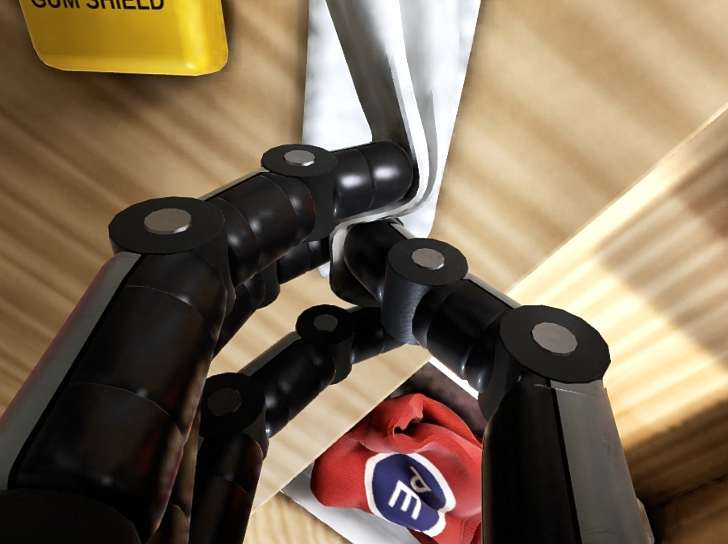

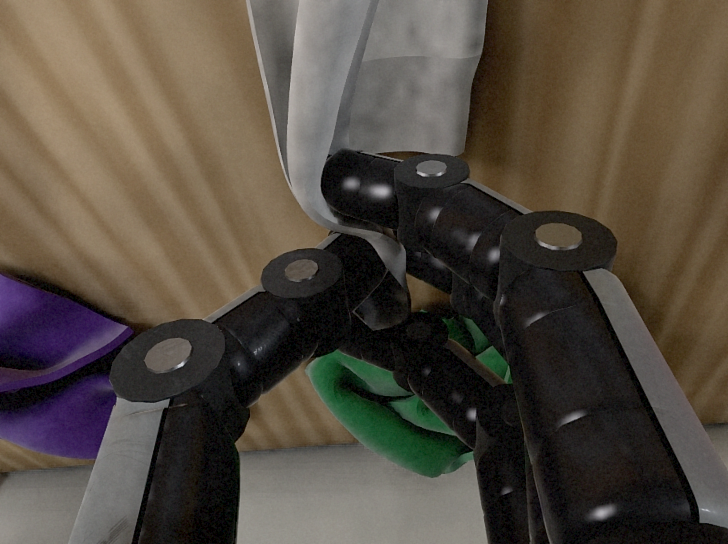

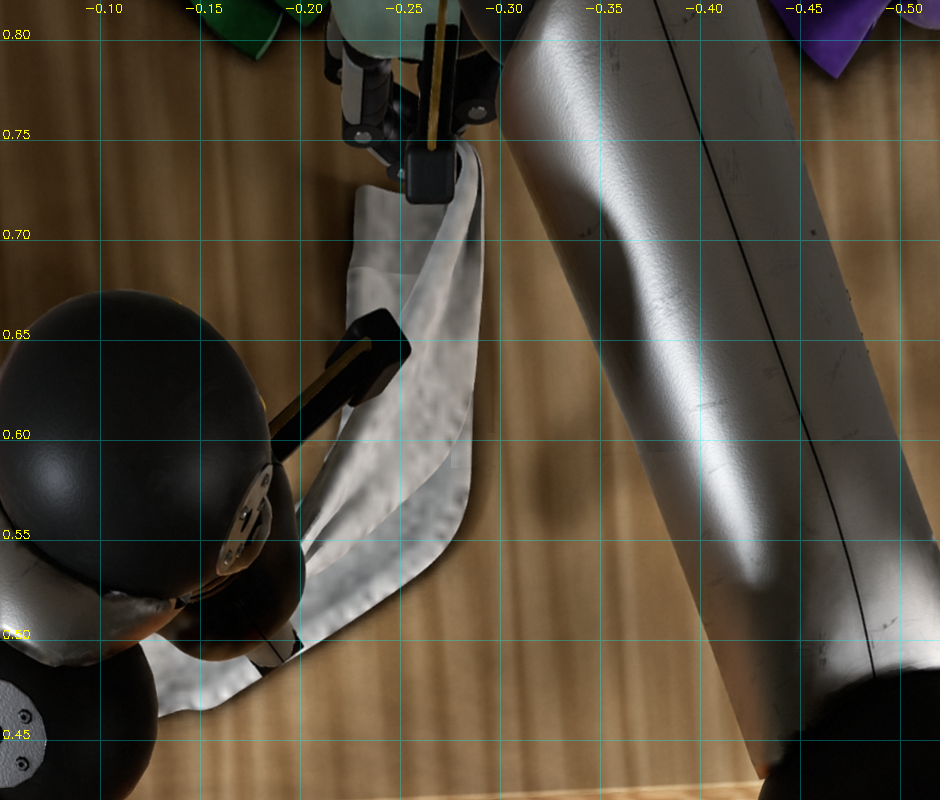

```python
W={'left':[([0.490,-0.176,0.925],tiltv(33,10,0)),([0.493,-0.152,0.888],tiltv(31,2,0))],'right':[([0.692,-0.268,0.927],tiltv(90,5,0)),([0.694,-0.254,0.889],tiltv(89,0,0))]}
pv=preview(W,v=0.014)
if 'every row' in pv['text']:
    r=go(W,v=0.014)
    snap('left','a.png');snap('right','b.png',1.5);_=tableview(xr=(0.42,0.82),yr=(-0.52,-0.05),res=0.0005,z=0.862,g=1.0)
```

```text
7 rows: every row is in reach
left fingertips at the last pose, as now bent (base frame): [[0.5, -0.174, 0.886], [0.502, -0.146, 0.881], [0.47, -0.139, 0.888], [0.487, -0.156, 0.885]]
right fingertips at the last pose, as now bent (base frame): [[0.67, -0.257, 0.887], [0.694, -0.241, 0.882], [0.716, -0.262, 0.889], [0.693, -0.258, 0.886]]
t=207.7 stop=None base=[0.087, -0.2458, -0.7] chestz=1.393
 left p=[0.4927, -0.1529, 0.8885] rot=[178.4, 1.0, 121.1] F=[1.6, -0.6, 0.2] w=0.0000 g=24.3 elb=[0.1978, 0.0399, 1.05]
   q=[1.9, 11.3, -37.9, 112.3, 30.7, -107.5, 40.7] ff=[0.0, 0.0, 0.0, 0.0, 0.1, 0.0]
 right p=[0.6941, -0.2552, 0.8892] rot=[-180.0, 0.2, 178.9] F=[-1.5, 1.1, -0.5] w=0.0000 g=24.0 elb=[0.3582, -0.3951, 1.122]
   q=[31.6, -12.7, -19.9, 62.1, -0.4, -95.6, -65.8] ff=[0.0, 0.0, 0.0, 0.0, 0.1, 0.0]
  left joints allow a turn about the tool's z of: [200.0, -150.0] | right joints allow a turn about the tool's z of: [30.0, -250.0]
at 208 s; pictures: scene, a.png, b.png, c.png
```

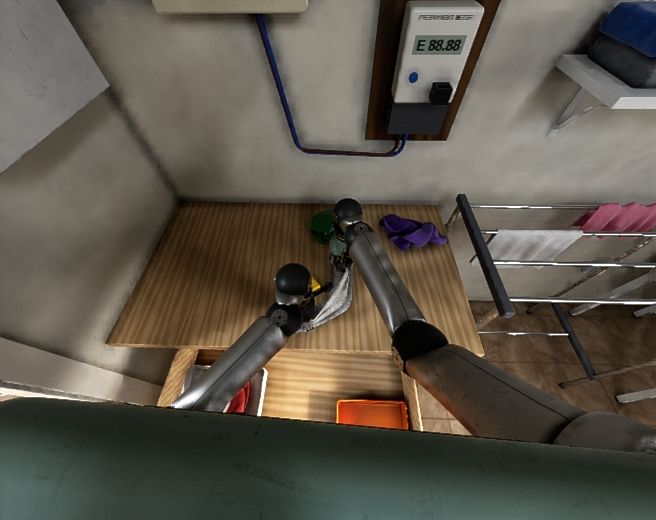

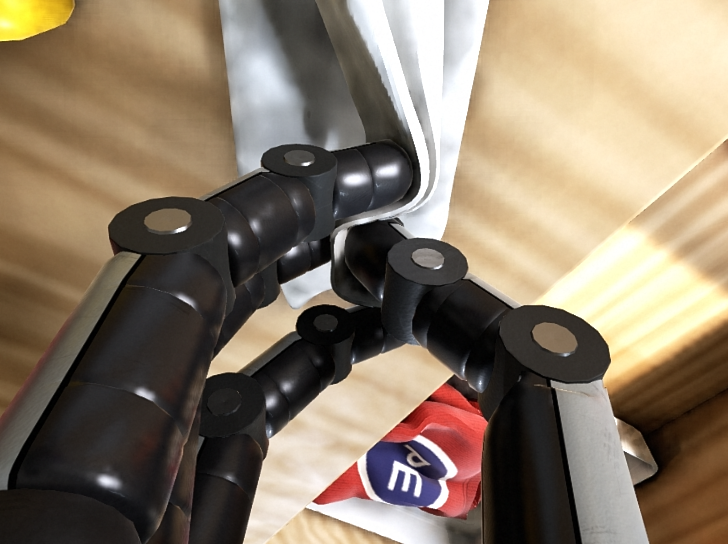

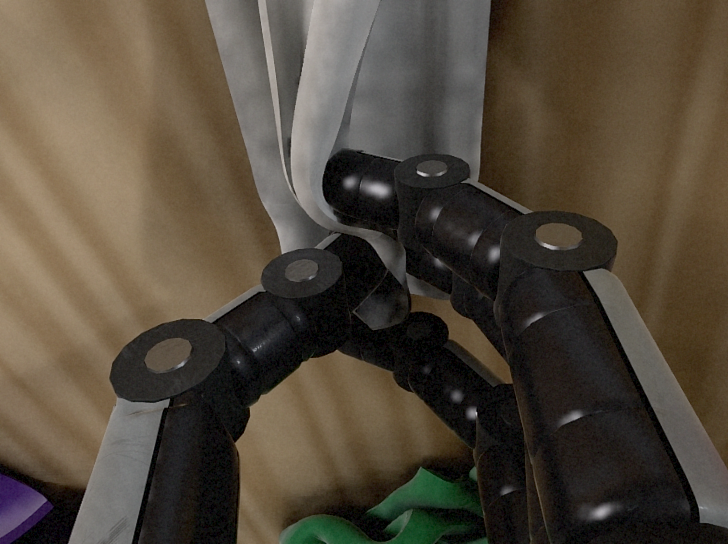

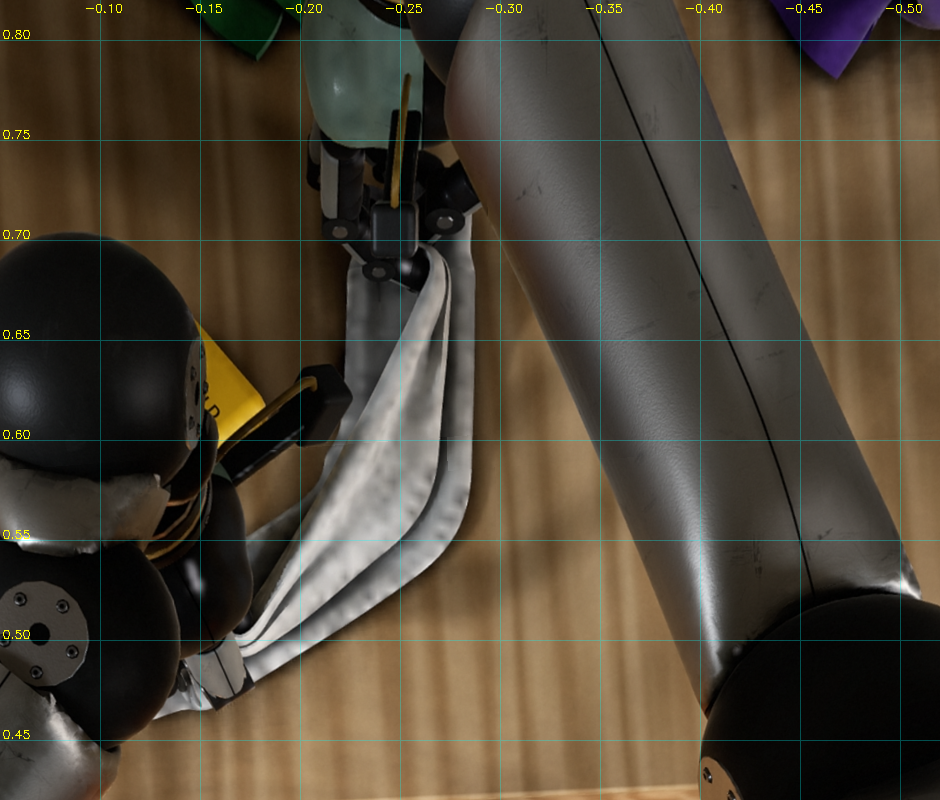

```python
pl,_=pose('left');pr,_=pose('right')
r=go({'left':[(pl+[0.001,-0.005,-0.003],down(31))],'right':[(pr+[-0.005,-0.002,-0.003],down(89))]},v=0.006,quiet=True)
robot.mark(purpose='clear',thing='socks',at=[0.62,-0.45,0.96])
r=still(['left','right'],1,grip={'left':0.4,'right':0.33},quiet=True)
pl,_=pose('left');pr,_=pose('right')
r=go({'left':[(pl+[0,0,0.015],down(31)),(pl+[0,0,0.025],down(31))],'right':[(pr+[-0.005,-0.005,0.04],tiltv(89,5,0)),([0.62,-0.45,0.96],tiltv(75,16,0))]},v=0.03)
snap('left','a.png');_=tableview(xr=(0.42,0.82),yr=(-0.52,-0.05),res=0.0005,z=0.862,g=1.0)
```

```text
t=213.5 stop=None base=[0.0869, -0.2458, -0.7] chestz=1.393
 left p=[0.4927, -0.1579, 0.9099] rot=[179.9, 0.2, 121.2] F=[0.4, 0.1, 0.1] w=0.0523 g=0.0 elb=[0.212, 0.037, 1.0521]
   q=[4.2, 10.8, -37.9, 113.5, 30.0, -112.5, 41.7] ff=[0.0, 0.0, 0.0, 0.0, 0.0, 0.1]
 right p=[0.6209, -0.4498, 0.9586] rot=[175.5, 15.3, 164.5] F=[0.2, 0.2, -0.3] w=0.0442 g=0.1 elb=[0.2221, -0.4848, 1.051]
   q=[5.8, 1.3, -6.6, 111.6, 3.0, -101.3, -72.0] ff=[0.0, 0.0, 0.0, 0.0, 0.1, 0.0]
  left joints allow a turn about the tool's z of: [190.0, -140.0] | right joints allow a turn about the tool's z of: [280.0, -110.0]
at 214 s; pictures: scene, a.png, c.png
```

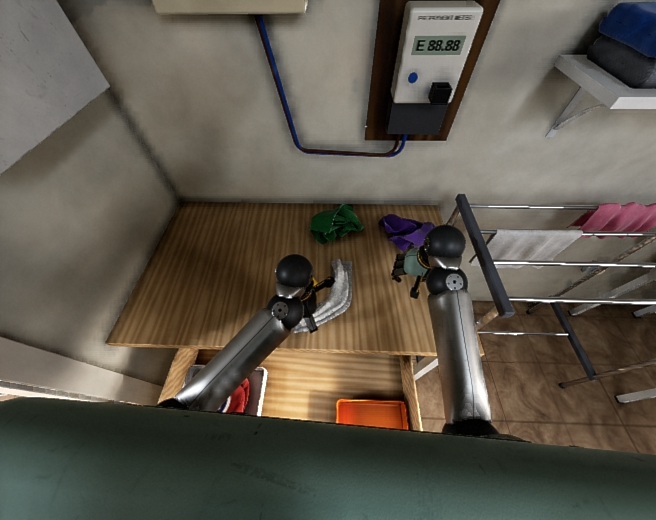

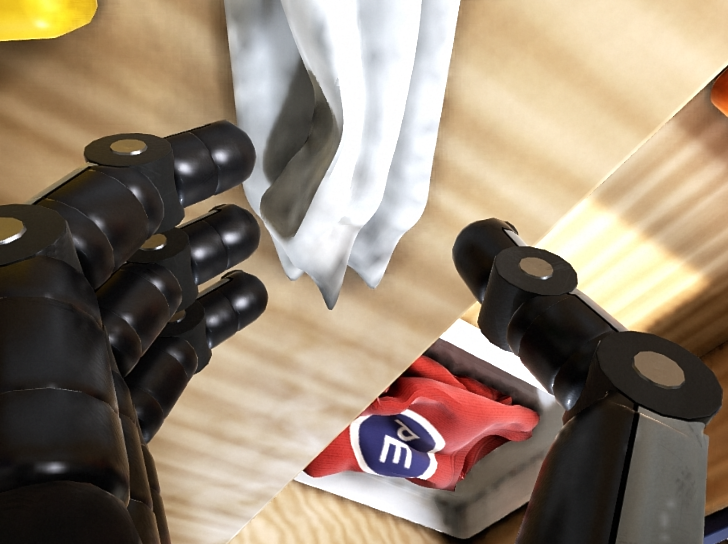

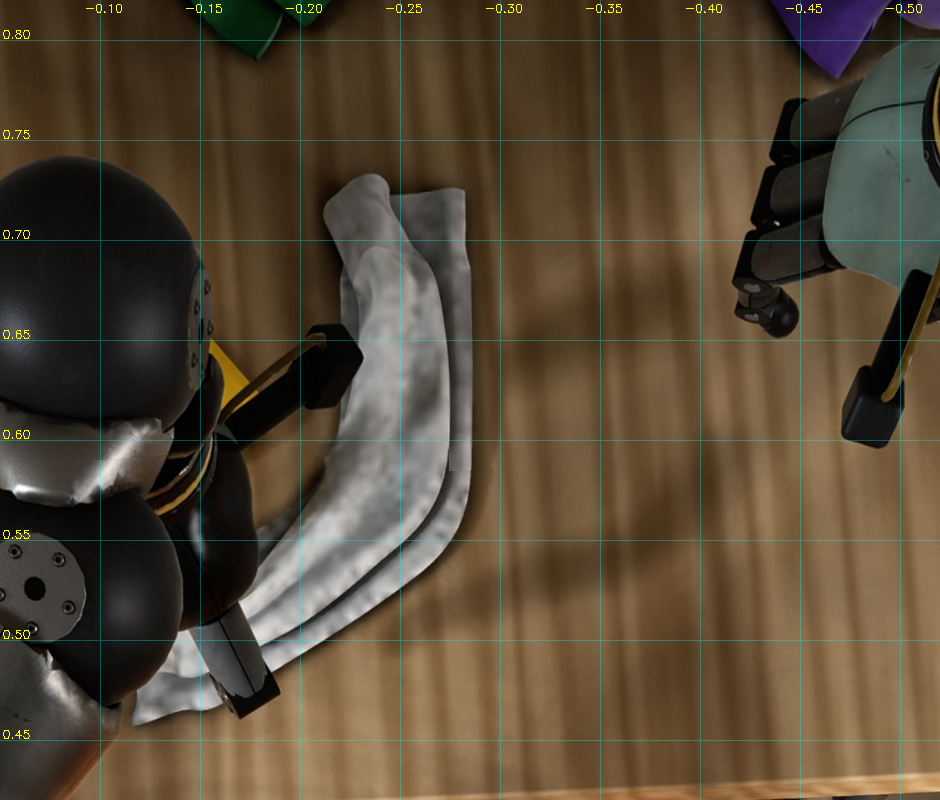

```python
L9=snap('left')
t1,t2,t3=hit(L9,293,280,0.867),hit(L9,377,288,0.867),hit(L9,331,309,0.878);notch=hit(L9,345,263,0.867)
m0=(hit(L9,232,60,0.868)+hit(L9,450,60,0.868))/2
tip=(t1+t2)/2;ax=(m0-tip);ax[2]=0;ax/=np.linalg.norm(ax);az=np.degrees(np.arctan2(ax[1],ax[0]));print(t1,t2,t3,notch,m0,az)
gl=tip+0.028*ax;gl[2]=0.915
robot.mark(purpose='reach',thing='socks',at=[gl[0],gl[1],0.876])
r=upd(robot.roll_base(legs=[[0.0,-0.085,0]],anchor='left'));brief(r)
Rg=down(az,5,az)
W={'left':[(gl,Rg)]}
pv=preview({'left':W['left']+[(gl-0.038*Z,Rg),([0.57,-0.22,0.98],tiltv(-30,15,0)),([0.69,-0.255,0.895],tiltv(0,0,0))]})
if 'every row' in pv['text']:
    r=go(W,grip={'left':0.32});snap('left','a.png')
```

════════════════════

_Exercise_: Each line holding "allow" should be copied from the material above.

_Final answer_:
  left joints allow a turn about the tool's z of: [200.0, -150.0] | right joints allow a turn about the tool's z of: [30.0, -250.0]
  left joints allow a turn about the tool's z of: [190.0, -140.0] | right joints allow a turn about the tool's z of: [280.0, -110.0]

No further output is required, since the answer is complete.